A: Before you go to the landlord, the neighborly thing to do is to talk to the new tenants, even if the conversation is stilted. Short of that, you can write them a note and use an online translator to help you get your message across. It’s likely that the landlord may not even intervene, considering they’ve let the property get out of hand, so your best bet is person to person.
Q. Re: Down dog: It’s very possible that being surprised by your new dog triggered something in your mom, but it’s troubling that she just cut off contact with you instead of trying to communicate with you about it. Has she ever done that before? I guess the dog might’ve traumatized her so much that she just can’t deal with it, but it seems as though if there was something in her past that would create that kind of outsized reaction, you’d have known something about it. Short of that, though, this feels a little controlling. Has she ever used silence to control you or anyone else before? Is it possible that this is “punishment” for what she might see as you keeping information from her? Since you used to talk so often, I wonder if she got the sense that she had some kind of right to know everything about your life.

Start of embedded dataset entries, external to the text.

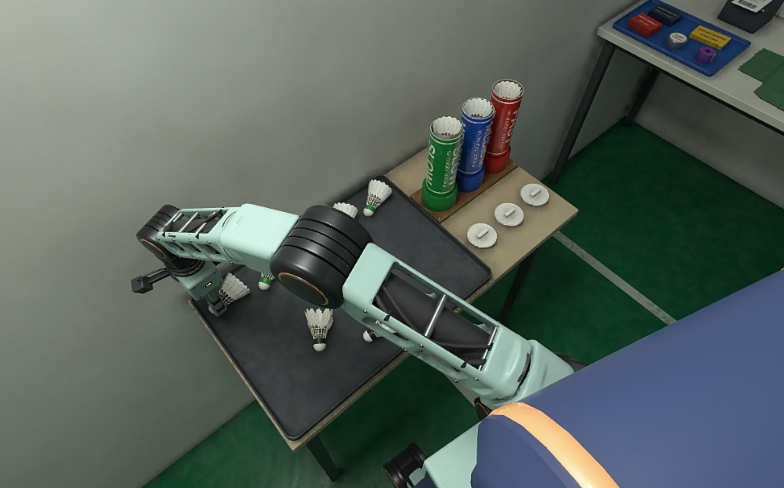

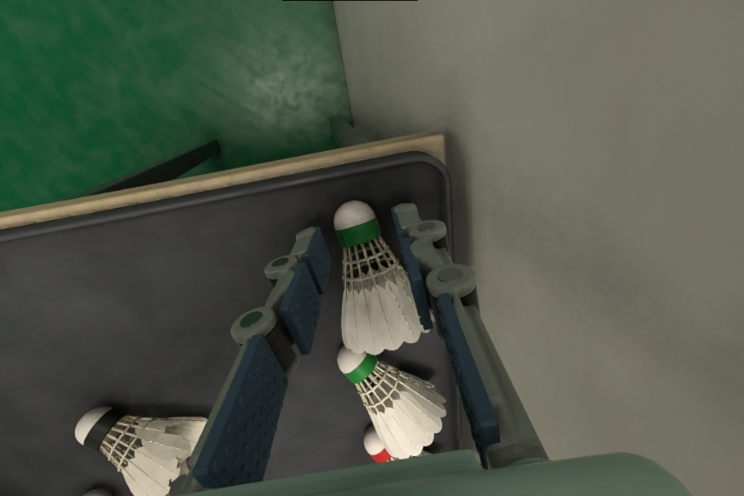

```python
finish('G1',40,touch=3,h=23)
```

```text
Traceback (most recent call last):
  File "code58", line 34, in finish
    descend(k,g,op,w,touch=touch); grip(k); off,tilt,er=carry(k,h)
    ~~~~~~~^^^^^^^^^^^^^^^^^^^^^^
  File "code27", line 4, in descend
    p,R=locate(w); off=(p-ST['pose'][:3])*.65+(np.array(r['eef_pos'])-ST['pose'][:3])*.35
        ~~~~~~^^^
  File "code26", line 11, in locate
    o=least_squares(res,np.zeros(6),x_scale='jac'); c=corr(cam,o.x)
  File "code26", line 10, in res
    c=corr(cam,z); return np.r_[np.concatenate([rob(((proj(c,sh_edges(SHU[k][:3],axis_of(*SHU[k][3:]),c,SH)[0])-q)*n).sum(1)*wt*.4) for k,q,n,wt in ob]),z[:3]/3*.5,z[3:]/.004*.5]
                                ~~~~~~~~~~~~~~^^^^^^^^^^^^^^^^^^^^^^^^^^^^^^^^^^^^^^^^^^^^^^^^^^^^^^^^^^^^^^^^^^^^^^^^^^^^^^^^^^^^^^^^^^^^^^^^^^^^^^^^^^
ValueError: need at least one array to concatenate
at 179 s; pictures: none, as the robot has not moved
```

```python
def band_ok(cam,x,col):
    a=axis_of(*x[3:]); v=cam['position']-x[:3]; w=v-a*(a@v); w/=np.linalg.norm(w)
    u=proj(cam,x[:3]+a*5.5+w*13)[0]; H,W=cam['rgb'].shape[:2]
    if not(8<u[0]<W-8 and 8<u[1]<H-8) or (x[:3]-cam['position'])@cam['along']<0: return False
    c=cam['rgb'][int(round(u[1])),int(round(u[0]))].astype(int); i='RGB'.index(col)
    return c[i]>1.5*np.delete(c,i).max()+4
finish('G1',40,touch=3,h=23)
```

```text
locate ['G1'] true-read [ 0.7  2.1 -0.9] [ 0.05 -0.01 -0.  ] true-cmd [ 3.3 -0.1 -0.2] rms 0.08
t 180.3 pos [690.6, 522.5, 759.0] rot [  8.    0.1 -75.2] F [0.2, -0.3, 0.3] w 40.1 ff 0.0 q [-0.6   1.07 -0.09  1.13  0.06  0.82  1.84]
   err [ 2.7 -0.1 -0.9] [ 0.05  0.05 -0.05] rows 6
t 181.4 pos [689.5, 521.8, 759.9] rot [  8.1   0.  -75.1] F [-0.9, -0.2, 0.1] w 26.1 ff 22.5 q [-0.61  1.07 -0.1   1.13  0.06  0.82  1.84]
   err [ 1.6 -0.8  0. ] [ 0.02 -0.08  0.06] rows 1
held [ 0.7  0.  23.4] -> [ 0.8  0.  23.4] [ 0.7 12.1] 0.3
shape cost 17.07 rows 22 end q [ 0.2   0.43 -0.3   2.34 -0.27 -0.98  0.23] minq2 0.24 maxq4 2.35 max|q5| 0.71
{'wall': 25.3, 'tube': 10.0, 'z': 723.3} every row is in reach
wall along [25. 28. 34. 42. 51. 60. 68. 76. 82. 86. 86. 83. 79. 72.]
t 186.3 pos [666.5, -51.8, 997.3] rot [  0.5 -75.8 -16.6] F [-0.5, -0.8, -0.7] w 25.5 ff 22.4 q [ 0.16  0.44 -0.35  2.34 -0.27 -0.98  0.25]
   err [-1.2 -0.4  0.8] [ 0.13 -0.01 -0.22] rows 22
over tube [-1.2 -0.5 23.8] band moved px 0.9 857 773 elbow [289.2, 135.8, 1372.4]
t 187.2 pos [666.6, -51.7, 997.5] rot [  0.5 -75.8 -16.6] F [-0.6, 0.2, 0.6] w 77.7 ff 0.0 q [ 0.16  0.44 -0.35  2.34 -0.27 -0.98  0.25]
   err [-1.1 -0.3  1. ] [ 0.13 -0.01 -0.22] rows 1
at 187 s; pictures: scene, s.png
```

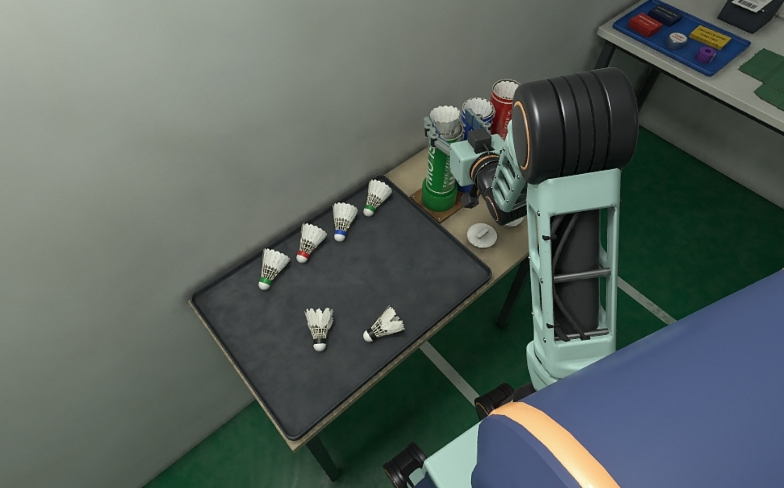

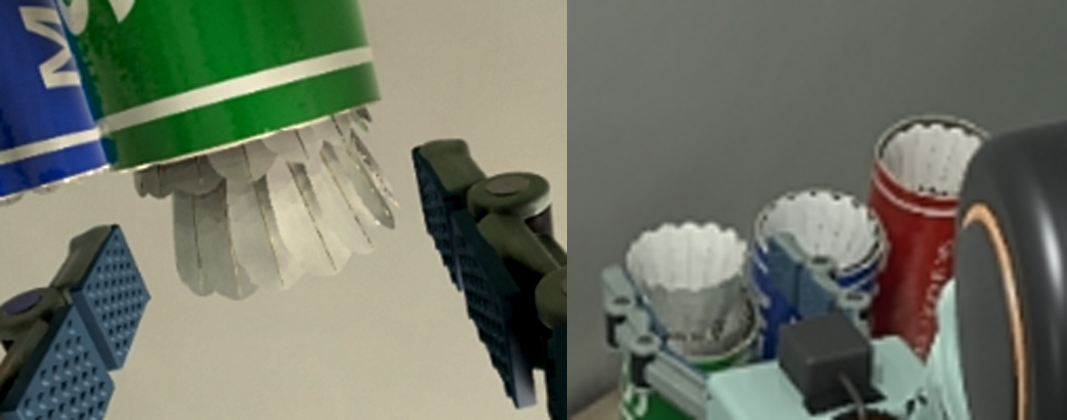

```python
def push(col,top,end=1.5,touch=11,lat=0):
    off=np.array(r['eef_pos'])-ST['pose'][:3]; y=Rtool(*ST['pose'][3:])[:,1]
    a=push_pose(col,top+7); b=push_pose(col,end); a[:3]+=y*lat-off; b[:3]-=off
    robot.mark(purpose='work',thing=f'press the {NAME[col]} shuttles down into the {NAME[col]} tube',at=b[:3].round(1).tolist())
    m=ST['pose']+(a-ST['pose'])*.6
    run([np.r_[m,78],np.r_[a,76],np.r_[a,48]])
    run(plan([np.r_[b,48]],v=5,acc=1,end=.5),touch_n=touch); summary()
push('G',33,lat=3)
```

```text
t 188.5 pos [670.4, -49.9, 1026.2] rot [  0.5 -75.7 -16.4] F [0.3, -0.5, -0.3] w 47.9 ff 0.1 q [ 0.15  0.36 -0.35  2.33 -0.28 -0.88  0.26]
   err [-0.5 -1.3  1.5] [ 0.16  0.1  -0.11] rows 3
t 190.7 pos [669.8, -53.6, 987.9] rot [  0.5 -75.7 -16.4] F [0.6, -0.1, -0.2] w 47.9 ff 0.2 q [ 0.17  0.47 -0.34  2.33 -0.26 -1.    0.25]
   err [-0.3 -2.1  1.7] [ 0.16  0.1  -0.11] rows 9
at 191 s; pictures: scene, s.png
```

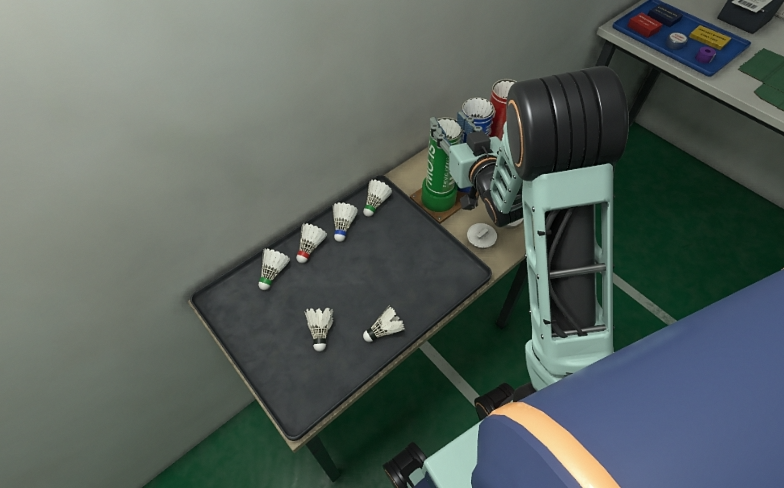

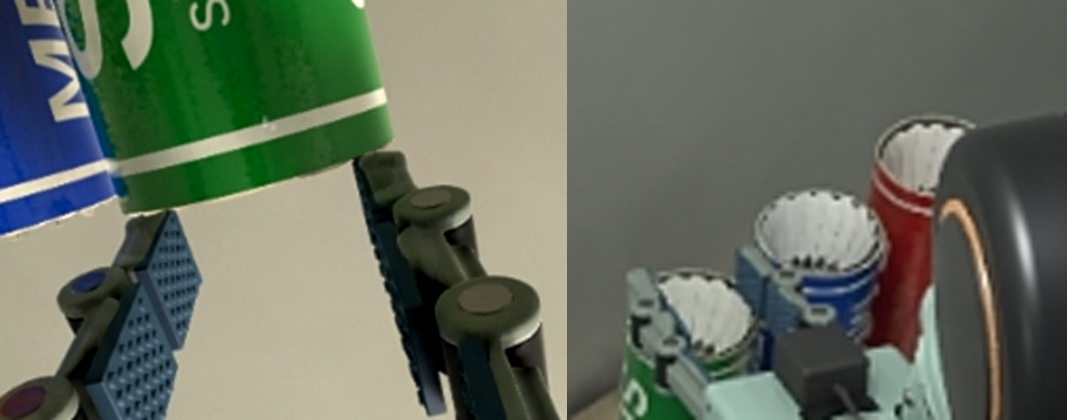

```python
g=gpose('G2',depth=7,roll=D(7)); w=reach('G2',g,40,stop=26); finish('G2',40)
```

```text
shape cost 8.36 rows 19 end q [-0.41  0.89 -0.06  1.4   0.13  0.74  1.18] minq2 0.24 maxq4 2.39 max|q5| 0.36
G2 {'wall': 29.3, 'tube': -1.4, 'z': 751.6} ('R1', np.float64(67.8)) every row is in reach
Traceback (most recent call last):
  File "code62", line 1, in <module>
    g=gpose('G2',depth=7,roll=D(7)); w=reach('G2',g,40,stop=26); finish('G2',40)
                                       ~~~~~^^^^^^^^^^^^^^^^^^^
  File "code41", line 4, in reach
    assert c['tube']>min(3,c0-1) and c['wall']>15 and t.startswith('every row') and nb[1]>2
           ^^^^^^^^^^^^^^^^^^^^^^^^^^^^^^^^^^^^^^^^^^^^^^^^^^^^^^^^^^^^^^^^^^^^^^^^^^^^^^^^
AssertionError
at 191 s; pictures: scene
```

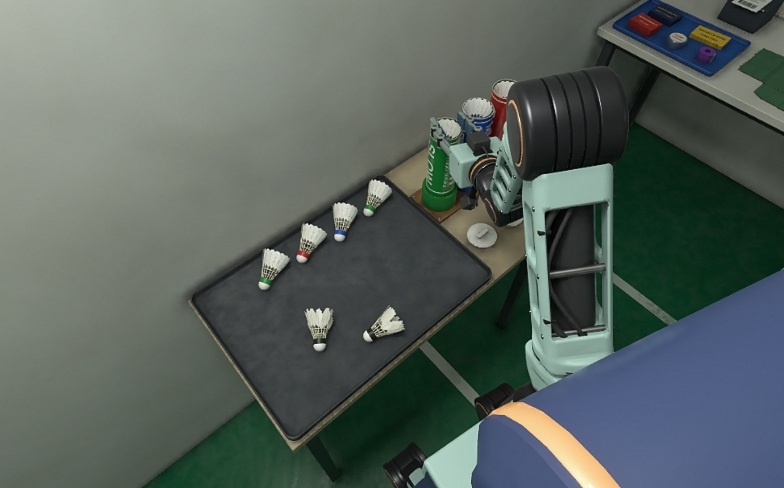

A: I agree that the response from the mother might indicate a troubling desire to control. It’s a tricky situation but the LW is going to need to talk directly to the mom to get any sort of answer.
Over the holidays I got engaged. My boyfriend has clinical depression, and the holidays are rough on him. I was going to break up with him, but I held off, thinking it would be easier after the holidays. Then he surprised me—at his parents’ house in front of his whole family—with a ring. I didn’t see how to say no without humiliating him in front of his family, so I accepted. I’ve been trying to break it off ever since, but something always stops me. He had problems at work, and then it was Valentine’s Day, and then he had a medical scare. I keep picturing myself marrying him because I don’t have the nerve to break up with him. He has a therapist he trusts implicitly. Would it be wrong to ask her to tell him?